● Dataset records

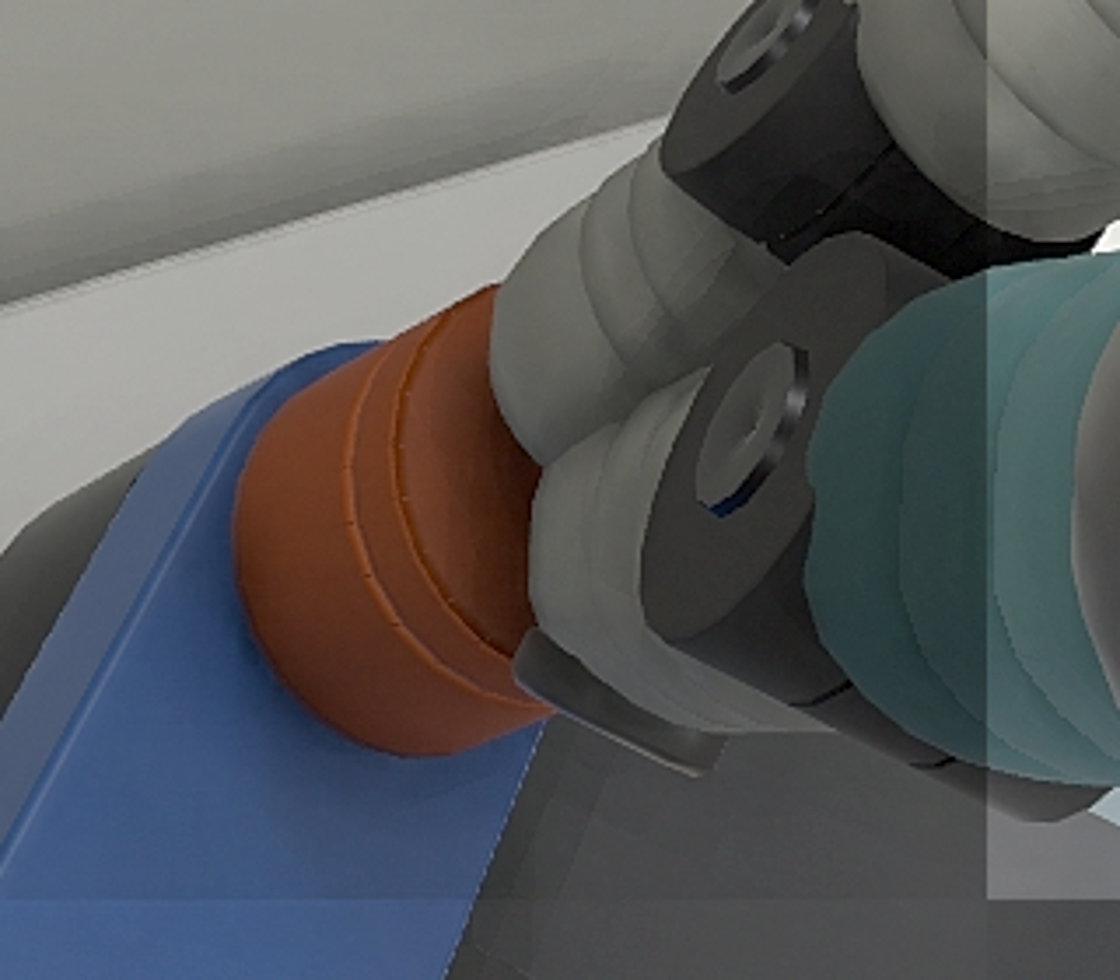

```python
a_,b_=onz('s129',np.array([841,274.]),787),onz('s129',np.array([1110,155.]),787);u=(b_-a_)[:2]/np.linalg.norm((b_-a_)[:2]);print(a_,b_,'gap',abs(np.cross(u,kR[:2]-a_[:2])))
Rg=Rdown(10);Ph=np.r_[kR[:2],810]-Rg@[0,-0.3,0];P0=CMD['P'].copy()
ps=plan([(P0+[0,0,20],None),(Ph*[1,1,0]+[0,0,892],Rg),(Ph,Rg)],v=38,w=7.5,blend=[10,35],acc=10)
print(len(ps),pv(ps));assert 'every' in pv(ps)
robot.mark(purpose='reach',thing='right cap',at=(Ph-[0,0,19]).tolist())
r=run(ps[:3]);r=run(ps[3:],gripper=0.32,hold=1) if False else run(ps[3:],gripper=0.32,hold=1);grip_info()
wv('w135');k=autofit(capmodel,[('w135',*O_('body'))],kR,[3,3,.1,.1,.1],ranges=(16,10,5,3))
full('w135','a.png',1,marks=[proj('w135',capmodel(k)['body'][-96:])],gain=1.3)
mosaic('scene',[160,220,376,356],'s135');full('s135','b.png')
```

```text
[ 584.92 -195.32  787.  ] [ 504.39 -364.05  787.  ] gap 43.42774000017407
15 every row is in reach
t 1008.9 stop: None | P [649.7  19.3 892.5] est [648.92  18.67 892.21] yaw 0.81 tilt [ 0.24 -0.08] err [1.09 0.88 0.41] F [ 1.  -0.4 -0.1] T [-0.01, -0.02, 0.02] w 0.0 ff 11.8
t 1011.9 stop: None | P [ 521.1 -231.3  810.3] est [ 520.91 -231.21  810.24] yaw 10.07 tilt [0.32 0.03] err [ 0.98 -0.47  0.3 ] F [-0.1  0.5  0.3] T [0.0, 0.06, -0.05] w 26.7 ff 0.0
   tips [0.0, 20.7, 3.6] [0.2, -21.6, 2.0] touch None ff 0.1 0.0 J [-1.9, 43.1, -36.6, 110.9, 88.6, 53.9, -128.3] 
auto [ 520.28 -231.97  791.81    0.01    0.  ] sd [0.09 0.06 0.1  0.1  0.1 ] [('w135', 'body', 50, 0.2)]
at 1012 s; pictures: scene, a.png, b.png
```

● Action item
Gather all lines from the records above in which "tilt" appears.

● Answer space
t 1008.9 stop: None | P [649.7  19.3 892.5] est [648.92  18.67 892.21] yaw 0.81 tilt [ 0.24 -0.08] err [1.09 0.88 0.41] F [ 1.  -0.4 -0.1] T [-0.01, -0.02, 0.02] w 0.0 ff 11.8
t 1011.9 stop: None | P [ 521.1 -231.3  810.3] est [ 520.91 -231.21  810.24] yaw 10.07 tilt [0.32 0.03] err [ 0.98 -0.47  0.3 ] F [-0.1  0.5  0.3] T [0.0, 0.06, -0.05] w 26.7 ff 0.0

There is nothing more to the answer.